Finally, in claim 4, Plaintiff alleges that he was denied outdoor exercise from May 28, 2008, through December 2008; he has a dry skin disease and was denied his "cosmetics," including lotion and deodorant; he is allergic to wool blankets and he was denied cotton blankets; he was not allowed to watch television; and he was denied participation in weekly movie night, and educational and religious programs. (Comp., p. 7.) Plaintiff also alleges that he was diagnosed with plantar fasciitis on April 16, 2008, and he has medical chronos for soft shoes and arch supports, as well as cotton blankets. Plaintiff alleges that he was in a lot of pain, was tortured psychologically and physically, and denied his constitutional rights.
B. Plaintiff's Claims
1. Joinder Requirements
As a threshold matter, Plaintiff may not pursue unrelated claims against unrelated defendants in a single action. Fed. R. Civ. P. 18(a), 20(a)(2); Owens v. Hinsley, 635 F.3d 950, 952 (7th Cir. 2011); George v. Smith, 507 F.3d 605, 607 (7th Cir. 2007). Plaintiff may bring a claim against multiple defendants so long as (1) the claim arises out of the same transaction or occurrence, or series of transactions and occurrences, and (2) there are commons questions of law or fact. Fed. R. Civ. P. 20(a)(2); Coughlin v. Rogers, 130 F.3d 1348, 1351 (9th Cir. 1997); Desert Empire Bank v. Insurance Co. of North America, 623 F.3d 1371, 1375 (9th Cir. 1980). Only if the defendants are properly joined under Rule 20(a) will the Court review the other claims to determine if they may be joined under Rule 18(a), which permits the joinder of multiple claims against the same party.
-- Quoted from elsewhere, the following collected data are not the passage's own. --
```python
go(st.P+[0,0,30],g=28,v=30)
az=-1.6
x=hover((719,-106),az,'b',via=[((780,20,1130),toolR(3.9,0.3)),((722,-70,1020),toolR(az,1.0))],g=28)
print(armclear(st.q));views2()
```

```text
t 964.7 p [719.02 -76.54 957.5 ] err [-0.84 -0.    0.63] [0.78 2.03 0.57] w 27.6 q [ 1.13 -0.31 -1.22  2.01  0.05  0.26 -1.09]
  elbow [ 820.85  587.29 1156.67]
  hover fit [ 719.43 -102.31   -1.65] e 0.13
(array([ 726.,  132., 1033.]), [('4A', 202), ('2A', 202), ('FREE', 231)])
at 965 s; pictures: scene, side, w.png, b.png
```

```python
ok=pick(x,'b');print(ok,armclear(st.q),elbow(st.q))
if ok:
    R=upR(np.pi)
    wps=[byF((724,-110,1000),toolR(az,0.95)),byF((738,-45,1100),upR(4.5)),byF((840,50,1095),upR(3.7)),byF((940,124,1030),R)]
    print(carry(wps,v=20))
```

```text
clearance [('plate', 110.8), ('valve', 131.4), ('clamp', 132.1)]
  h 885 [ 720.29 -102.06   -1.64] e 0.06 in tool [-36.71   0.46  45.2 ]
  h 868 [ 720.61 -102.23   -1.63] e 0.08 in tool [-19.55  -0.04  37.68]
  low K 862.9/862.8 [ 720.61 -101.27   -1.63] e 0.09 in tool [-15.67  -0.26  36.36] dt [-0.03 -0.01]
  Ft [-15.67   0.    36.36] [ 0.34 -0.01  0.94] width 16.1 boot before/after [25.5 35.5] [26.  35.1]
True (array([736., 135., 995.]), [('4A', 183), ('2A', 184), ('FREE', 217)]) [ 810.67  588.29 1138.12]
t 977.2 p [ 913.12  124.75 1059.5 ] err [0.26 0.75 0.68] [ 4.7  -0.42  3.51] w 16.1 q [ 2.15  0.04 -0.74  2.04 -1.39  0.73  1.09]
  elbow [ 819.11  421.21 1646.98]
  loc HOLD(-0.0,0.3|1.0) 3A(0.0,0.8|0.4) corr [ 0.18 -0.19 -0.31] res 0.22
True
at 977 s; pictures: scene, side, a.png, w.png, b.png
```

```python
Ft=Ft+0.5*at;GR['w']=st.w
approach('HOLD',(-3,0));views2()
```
At this juncture, the Court will defer a determination on which claims are improperly joined and subject to dismissal. Plaintiff is warned that he cannot join unrelated claims simply because the events occurred at one prison. Further, Plaintiff may not attempt to link the claims based on the conclusory assertion that one supervising defendant oversaw all of the officers and was therefore responsible for all of the violations at issue. In amending his complaint, Plaintiff shall be mindful not to include unrelated claims and to the extent he determines that some claims are unrelated, he shall choose which claim(s) to pursue in this action. If Plaintiff's amended complaint sets forth unrelated claims, the Court will determine which claims will be dismissed based on improper joinder.
2. Due Process Claims
a. Loss and Destruction of Personal Property
The Due Process Clause protects prisoners from being deprived of property without due process of law, Wolff v. McDonnell, 418 U.S. 539, 556, 94 S.Ct. 2963 (1974), and prisoners have a protected interest in their personal property, Hansen v. May, 502 F.2d 728, 730 (9th Cir. 1974). However, while an authorized, intentional deprivation of property is actionable under the Due Process Clause, see Hudson v. Palmer, 468 U.S. 517, 532, n.13, 104 S.Ct. 3194 (1984) (citing Logan v. Zimmerman Brush Co., 455 U.S. 422, 435-36, 102 S.Ct. 1148 (1982)); Quick v. Jones, 754 F.2d 1521, 1524 (9th Cir. 1985), "[a]n unauthorized intentional deprivation of property by a state employee does not constitute a violation of the procedural requirements of the Due Process Clause of the Fourteenth Amendment if a meaningful post-deprivation remedy for the loss is available," Hudson, 468 U.S. at 533.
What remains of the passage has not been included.